Two arms opened my jaws wide. One flipped me onto my back and kept my mouth open. The other grabbed the bottle and spilled it on my face.
I groped the floor for something, anything.
A glass beaker.
I smashed the bottle with the beaker. Scotch soaked the carpet.
“No no no no!”
The arms in my mouth pat the damp floor.
“No, no, no…”
The arms slid down my throat until the fingertips brushed along my tongue.
“No…”
I struggled to my knees, teeth clenched, salivating, holding myself.
For twenty minutes, I puked. No eyeballs, no limbs, just ordinary stomach contents. I spent the night cleaning vomit and broken glass. “Hey. How are you holding up?”

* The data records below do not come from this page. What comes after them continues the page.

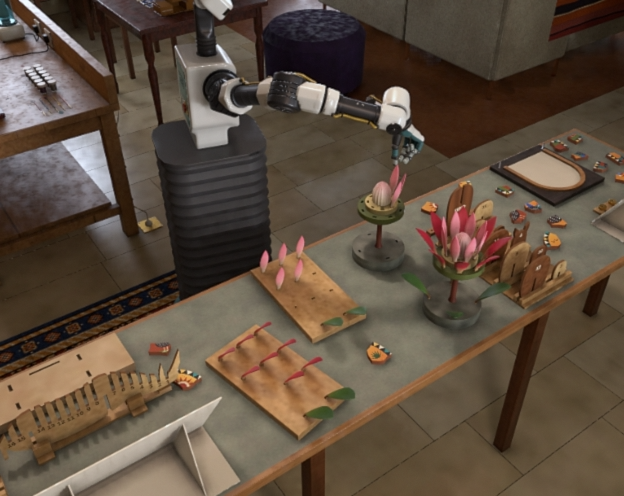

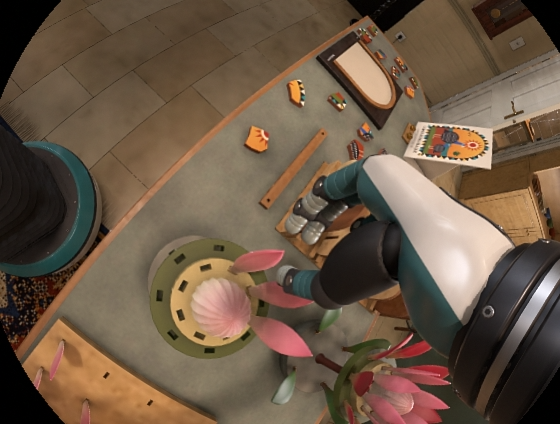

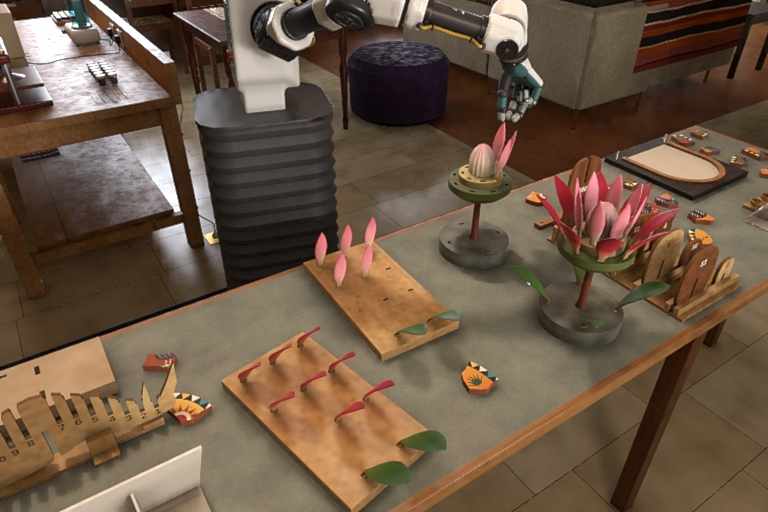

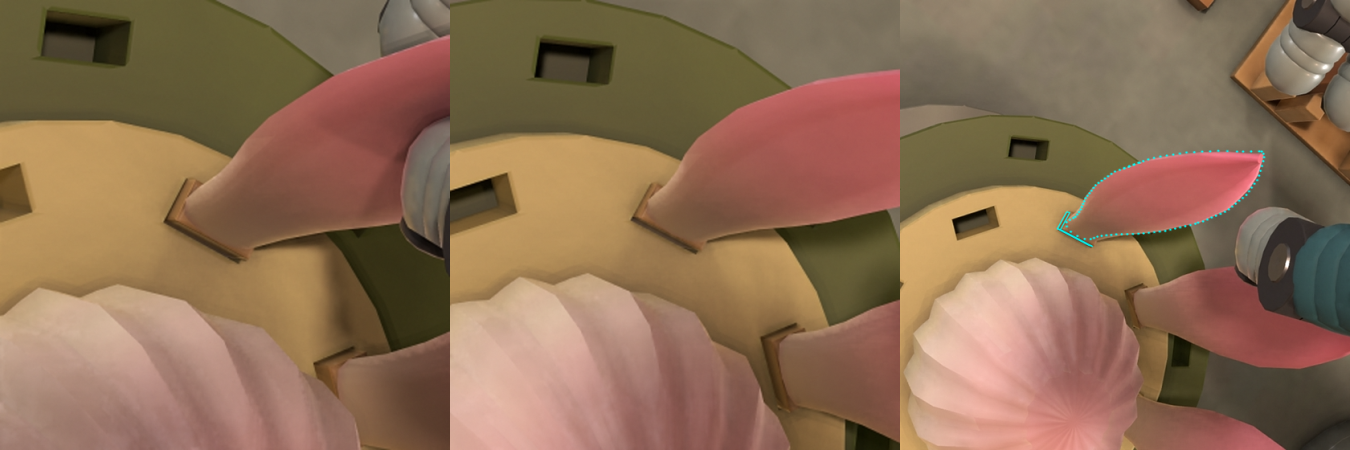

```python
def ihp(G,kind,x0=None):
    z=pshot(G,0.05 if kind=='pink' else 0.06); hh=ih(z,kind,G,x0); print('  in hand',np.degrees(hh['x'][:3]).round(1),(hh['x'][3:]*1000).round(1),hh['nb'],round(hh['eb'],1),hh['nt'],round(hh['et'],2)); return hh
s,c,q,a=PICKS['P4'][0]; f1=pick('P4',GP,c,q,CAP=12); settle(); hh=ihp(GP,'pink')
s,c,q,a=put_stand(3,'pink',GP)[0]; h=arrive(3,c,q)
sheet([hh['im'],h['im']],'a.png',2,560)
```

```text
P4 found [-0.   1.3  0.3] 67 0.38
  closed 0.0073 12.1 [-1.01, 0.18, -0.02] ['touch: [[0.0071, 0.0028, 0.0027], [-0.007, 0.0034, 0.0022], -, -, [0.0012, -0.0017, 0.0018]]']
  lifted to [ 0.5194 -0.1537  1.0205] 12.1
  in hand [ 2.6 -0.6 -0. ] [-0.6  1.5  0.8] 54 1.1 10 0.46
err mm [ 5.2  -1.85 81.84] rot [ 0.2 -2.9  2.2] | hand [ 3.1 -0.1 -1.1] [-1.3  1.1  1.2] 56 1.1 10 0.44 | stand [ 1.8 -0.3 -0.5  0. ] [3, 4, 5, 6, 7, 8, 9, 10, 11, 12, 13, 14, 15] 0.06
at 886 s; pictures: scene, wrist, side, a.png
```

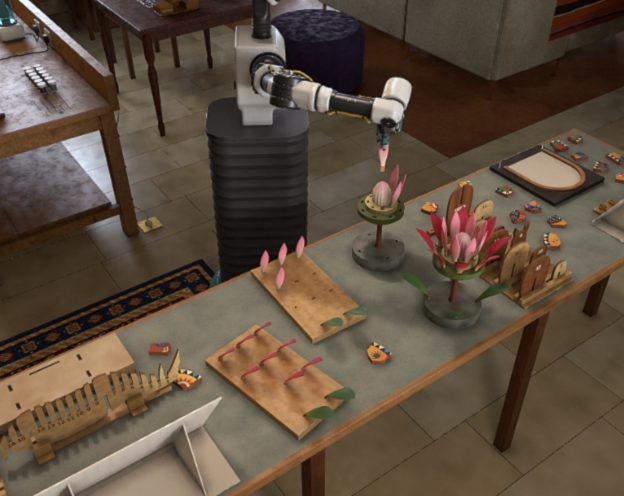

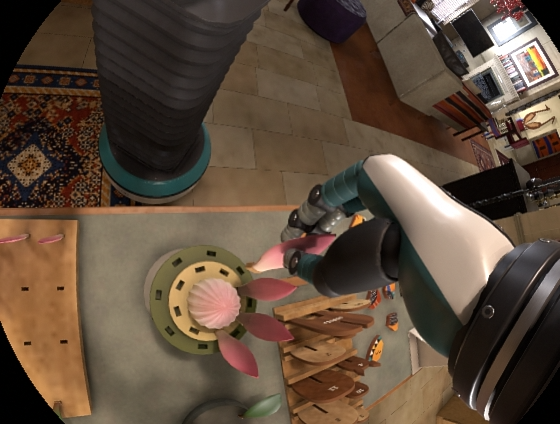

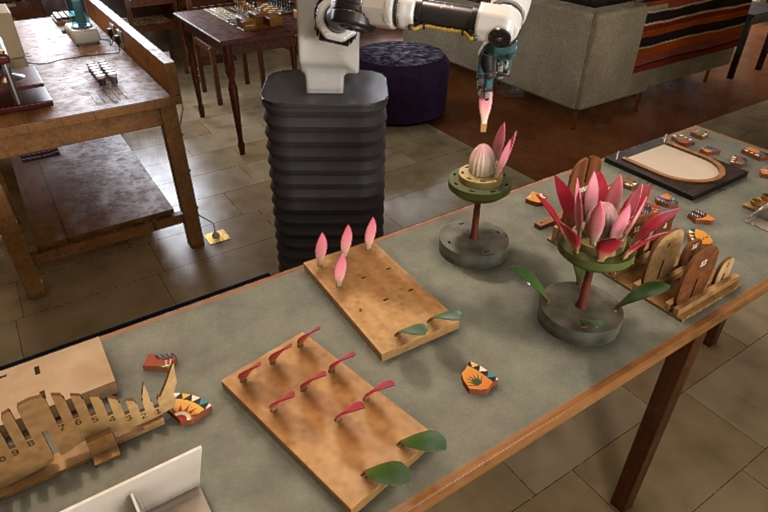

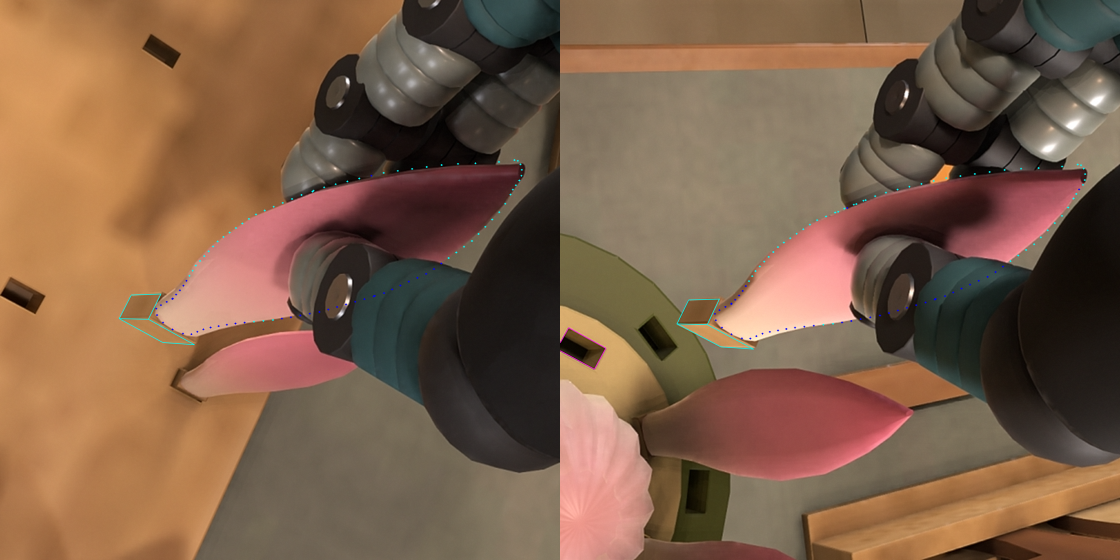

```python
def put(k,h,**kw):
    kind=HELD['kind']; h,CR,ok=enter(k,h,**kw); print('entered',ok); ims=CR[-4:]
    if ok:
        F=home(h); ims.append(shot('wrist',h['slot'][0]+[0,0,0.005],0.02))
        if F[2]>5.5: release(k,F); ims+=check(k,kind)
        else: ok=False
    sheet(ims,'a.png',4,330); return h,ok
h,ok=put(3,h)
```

The Neuron Pod deflated. “I am well… Thank you.”
“You sure?”
“My torment is at an end… Enslaved realities have been released. It is over.”
I tossed vomit and glass into the trash. “And our Quantum Foam…”
I opened my desk drawer.
Milky sand so fine and smooth it could have been liquid, like cream for coffee. Each speck was a universe. One speck had swelled like a pearl. “That’s Trip’s trap, huh?”
“My old master used the technique quite often.” The Neuron Pod observed the foam with its eyeless gaze. “I am impressed with your ability to synthesize Quantum Foam. You have a knack for it.”
“It wasn’t that hard,” I said, “since you gave me the recipe. It’s just chemistry.”
The hagfish mouth made a toothy smile. “Proper chemistry is vital for an up-and-coming Stage Two universe.”